Cena de Loki, série do Universo Marvel na Disney+
Cena de Loki, série do Universo Marvel na Disney+ - Foto: Divulgação

O que se pode esperar de um Deus da Trapaça, senão a trapaça? Em Loki, o espectador receberá mais que ações ardilosas, fraudes e outras peripécias de um dos vilões mais adorados do Universo Cinematográfico Marvel. Para os fãs de carteirinha dos Vingadores, a série da Disney+ se reveste de uma aura clarificadora de grandes enigmas que só quem acompanha a saga de seus heróis poderá compreender. Já para quem não faz a menor ideia da diferença entre Marvel e DC Comics, a diversão é garantida em uma produção pirotécnica, com direito a muitas cenas de lutas, destruição, tensão e humor.

Loki (Tom Hiddleston) é meio-irmão de Thor, o deus nórdico e filho do deus Odin. Adotado, ele sente ciúme e inveja de Thor e está sempre tramando a morte do herói e um dos fundadores dos Vingadores. Ele é filho de Laufey, rei dos Gigantes do Gelo, e por isso tem como sobrenome Laufeyson. Em Vingadores: Guerra Infinita, Loki se sacrifica (o filme é de 2018, portanto não se trata de um spoiler), mas reaparece na sequência, em Vingadores: Ultimato (2019), já que os heróis sobreviventes voltam ao tempo para recuperar as “pedras do infinito” (chamadas de Tesseract), roubadas por Loki de Thanos, o vilão dos vilões.
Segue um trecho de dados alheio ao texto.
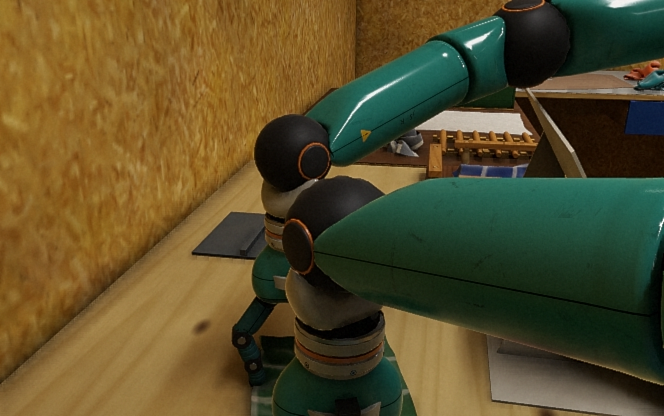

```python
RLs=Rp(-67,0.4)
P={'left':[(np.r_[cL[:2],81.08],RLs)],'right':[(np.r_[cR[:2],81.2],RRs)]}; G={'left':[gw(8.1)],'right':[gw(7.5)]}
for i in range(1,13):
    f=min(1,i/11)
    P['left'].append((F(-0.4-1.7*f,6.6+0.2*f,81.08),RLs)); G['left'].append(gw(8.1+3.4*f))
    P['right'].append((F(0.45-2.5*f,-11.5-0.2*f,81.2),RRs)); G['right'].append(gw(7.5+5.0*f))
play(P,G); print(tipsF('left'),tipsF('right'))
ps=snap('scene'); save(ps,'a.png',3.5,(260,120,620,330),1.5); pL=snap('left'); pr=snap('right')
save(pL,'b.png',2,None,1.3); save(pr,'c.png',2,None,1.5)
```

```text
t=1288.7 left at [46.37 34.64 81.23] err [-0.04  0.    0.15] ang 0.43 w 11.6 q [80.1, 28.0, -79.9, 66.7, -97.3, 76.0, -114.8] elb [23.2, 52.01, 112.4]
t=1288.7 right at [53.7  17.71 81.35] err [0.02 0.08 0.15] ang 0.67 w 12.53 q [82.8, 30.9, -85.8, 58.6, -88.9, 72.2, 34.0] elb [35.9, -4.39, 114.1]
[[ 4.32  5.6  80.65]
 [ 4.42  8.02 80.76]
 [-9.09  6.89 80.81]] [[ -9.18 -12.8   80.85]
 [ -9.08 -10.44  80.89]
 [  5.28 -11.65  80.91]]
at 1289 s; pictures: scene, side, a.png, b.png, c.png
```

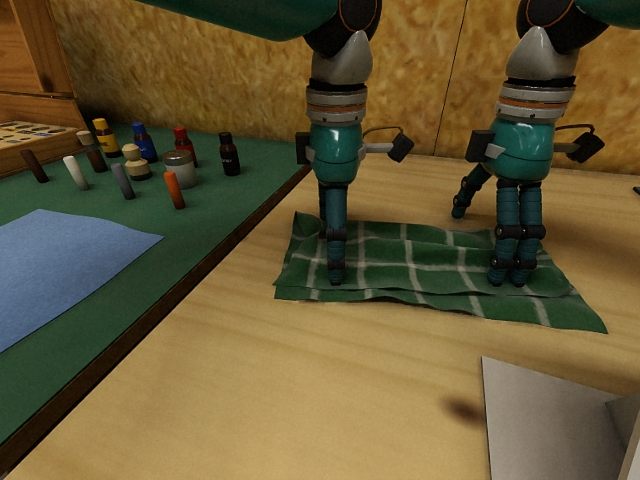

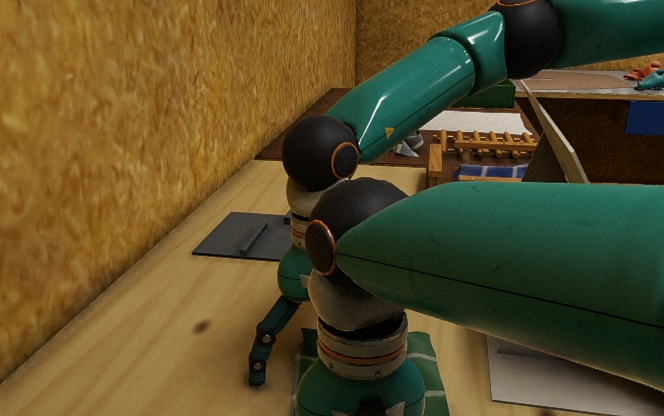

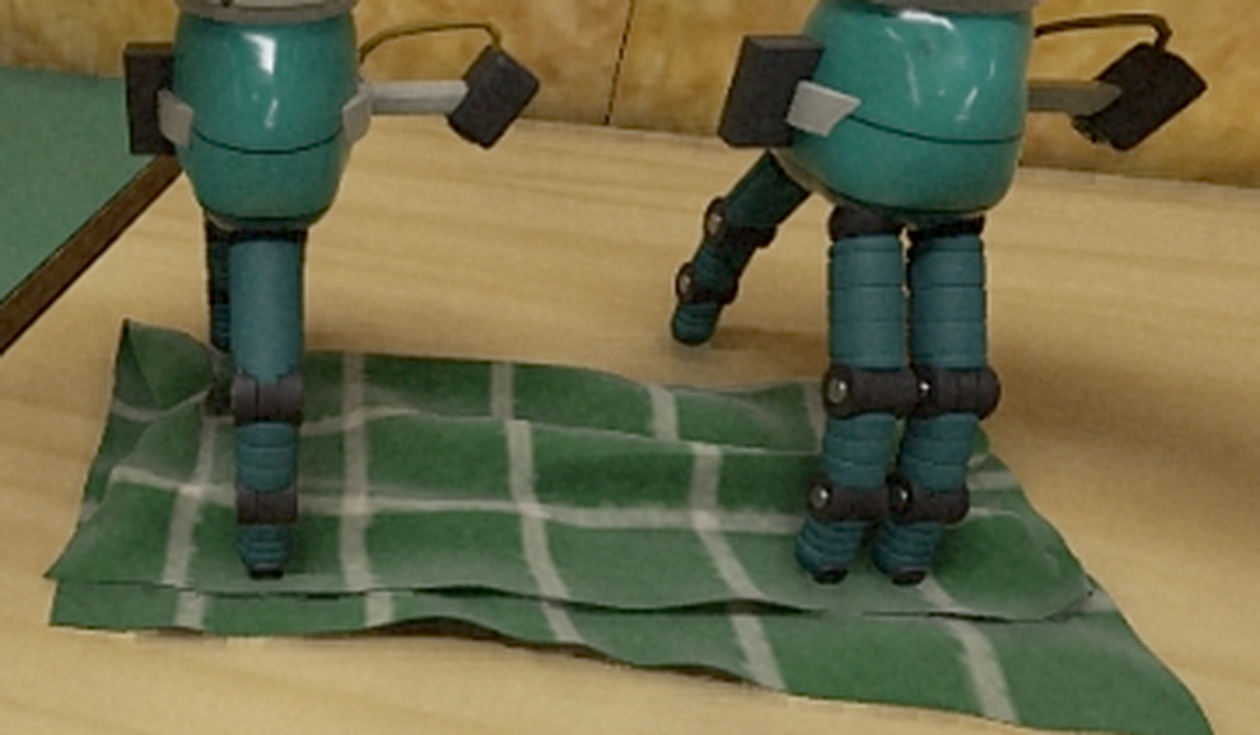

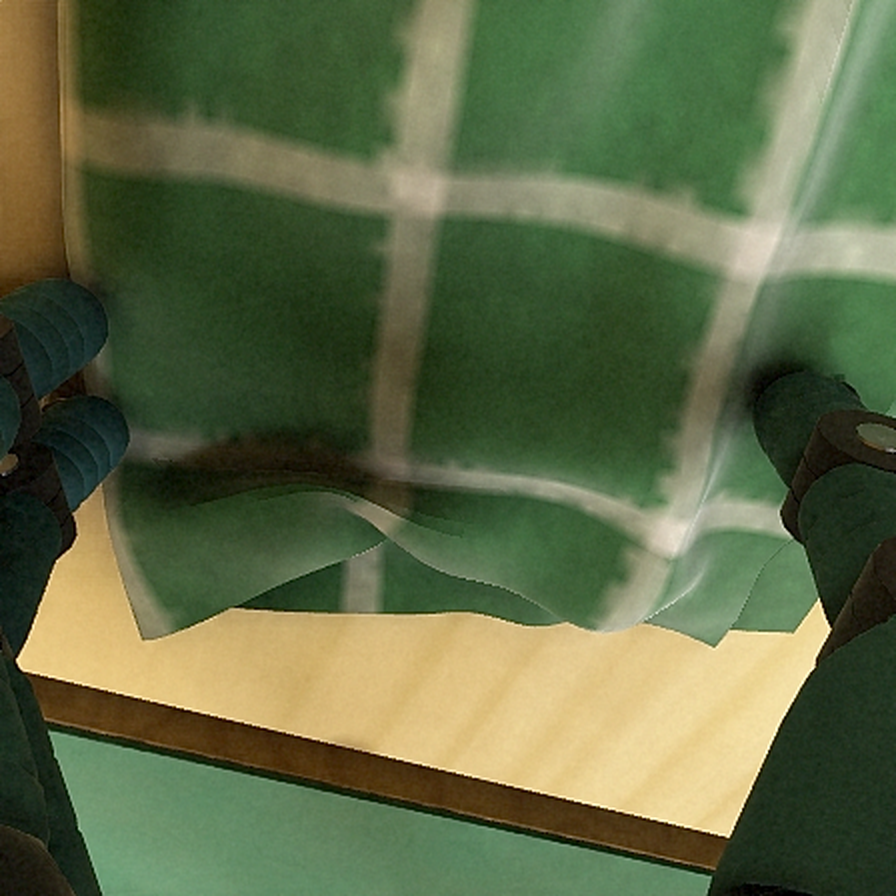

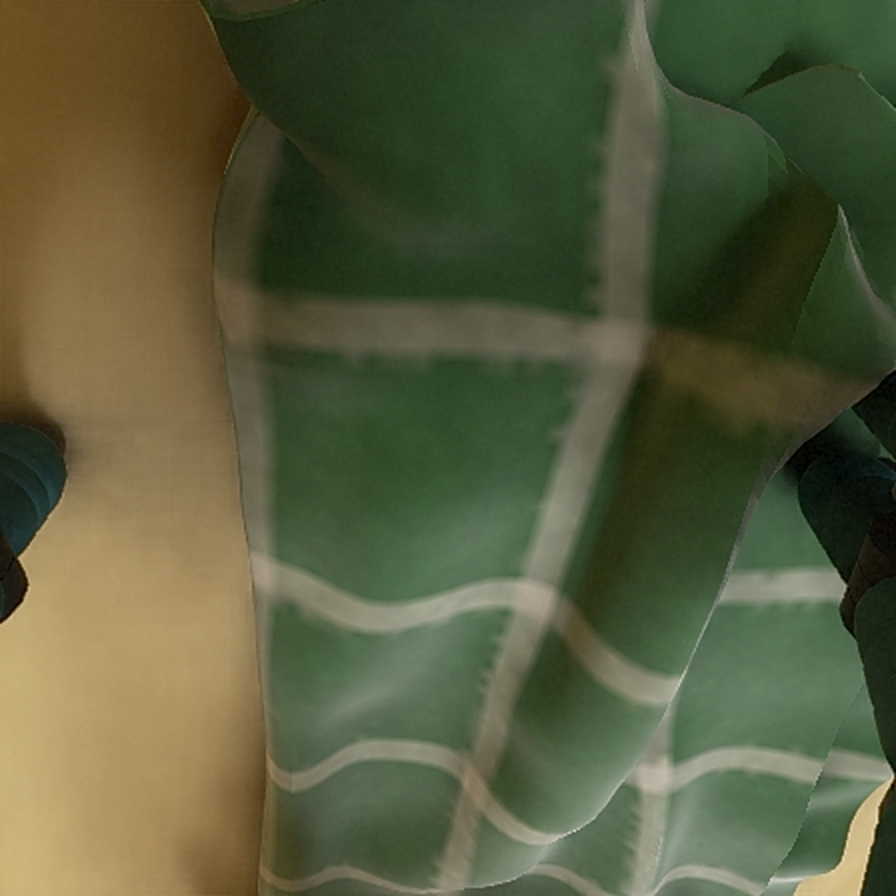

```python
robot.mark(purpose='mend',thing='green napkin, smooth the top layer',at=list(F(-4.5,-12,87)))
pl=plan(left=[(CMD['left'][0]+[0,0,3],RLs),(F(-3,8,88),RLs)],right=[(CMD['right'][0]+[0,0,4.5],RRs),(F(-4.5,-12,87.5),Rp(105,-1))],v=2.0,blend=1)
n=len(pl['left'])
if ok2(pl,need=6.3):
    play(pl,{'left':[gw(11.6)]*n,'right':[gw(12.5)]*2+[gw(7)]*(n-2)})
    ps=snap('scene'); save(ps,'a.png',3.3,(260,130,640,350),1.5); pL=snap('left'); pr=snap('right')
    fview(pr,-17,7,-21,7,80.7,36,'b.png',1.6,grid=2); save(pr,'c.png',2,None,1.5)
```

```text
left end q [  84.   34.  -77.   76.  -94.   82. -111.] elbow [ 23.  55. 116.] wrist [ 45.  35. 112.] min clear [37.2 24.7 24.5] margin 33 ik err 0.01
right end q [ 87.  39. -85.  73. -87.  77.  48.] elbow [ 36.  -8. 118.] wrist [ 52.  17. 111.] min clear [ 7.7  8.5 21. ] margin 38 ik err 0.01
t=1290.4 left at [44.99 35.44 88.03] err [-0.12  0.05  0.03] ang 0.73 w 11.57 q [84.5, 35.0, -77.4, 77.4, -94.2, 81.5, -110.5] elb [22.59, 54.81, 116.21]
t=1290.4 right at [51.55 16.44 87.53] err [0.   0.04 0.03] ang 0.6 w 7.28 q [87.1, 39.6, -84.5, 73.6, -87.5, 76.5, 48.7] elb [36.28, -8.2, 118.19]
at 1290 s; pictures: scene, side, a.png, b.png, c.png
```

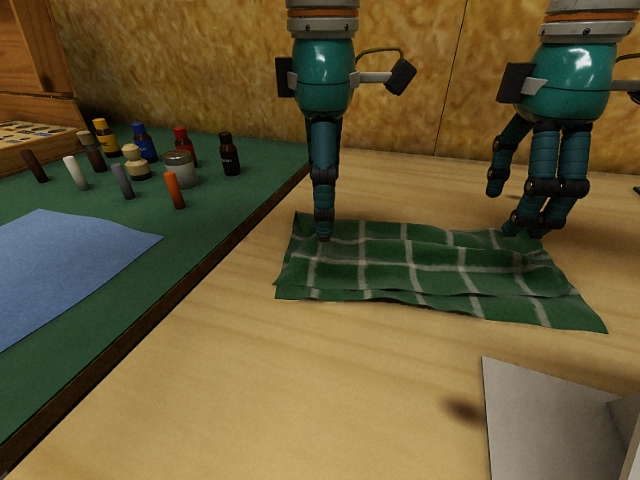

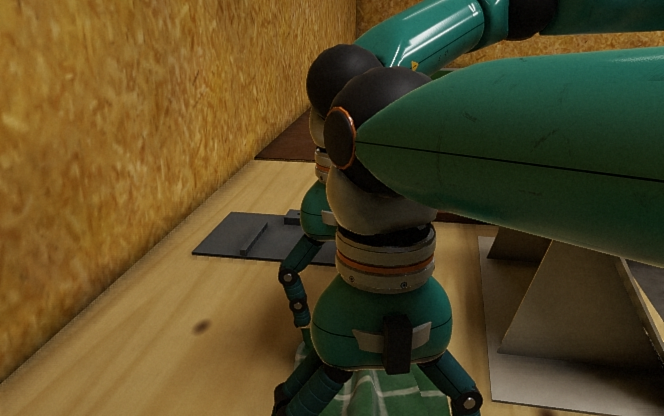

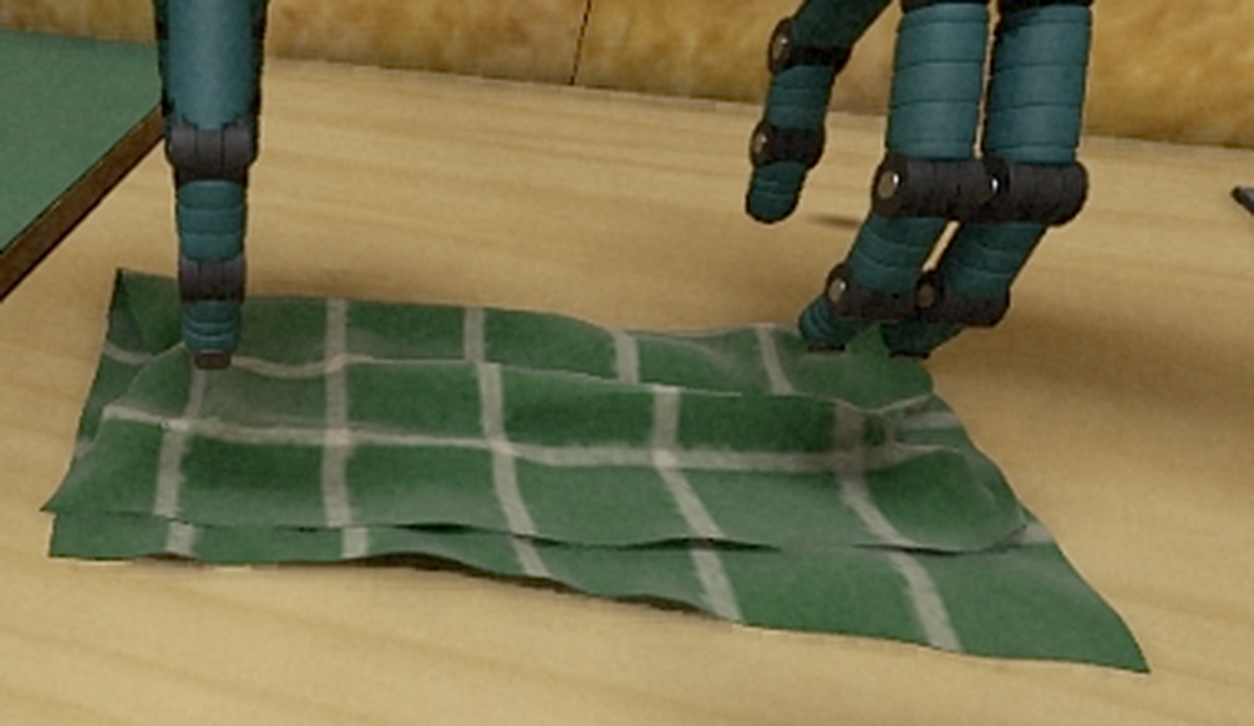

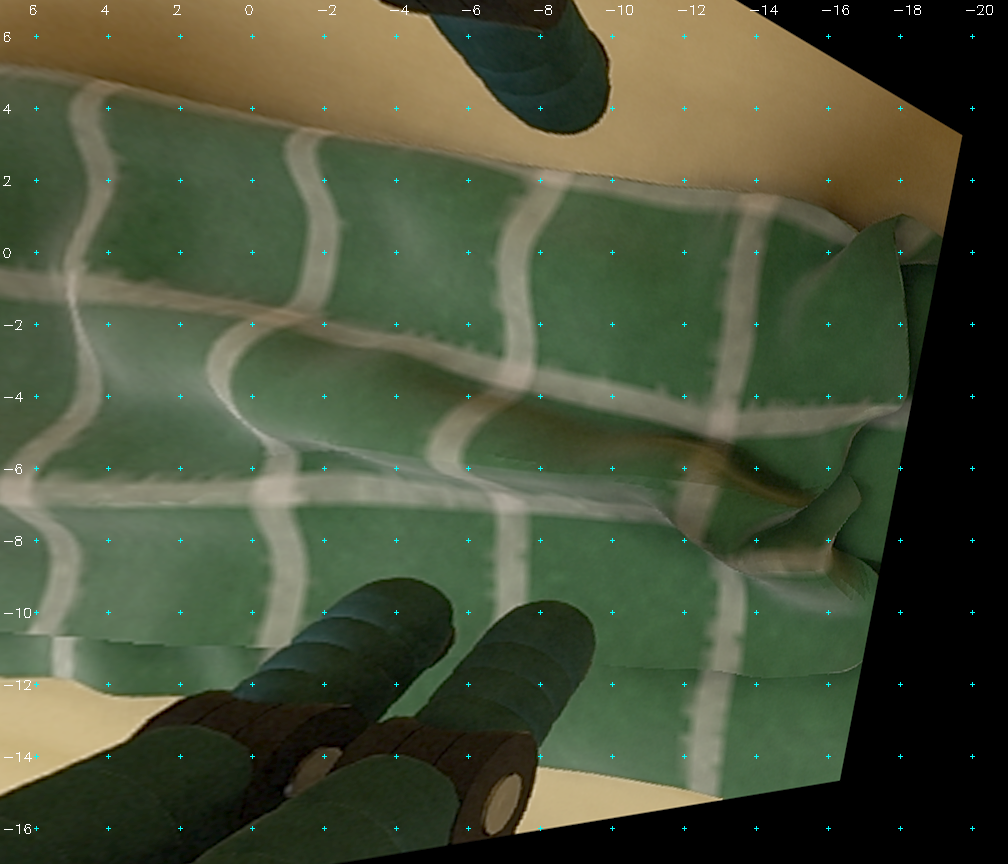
A série se inicia após o aprisionamento de Loki pelos Vingadores, mas num descuido e lance de sorte o vilão consegue recuperar o Tesseract e desaparece. O que se acompanhará em seguida é também o personagem Loki, mas numa variante e não ele próprio. Loki, o clone de si mesmo, é levado à Autoridade de Variância Temporal (AVT), uma organização burocrática que controla a realidade. A variante Loki ganha uma chance de ajudar a AVT a prender o Loki verdadeiro, mas para isso terá de ir e voltar no tempo e no espaço, arriscando a alterar o curso da história.

Os filmes da Marvel são criados a partir de uma meticulosa engenharia que envolve complexos personagens e universos nesta e em outras realidades (os multiversos). Se nos outros spin-off da Disney+, Wandavision e Falcão e o Soldado Universal, temas como o trauma familiar (no primeiro caso) e raça e classe (no segundo) foram o pano de fundo, Loki vislumbra costurar as dificultosas tramas de tempo e espaço que permeiam o Universo da Marvel. Vislumbra, porque a série está sendo liberada todas as quartas-feiras e este texto foi escrito a partir dos três episódios iniciais. Reviravoltas na trama são mais que previsíveis nos três episódios finais e na já prometida segunda temporada.

Sob a supervisão do agente Mobius (Owen Wilson), a variante Loki tem a oportunidade de solucionar questões mal resolvidas de sua vida e se revelar ao mundo não como o típico vilão. Não por acaso, ele é secundado por Sylvie (Sophia di Martino), uma variante feminina dele próprio, o Deus da Trapaça, e que chama os agentes da AVT de “fascistas” ao controlarem, por meio de uma ditadura do tempo, a vida das pessoas, mantendo-as de alguma forma presas.

Loki. De Michael Waldron. Série em seis episódios. Estados Unidos, 2021. Na Disney+.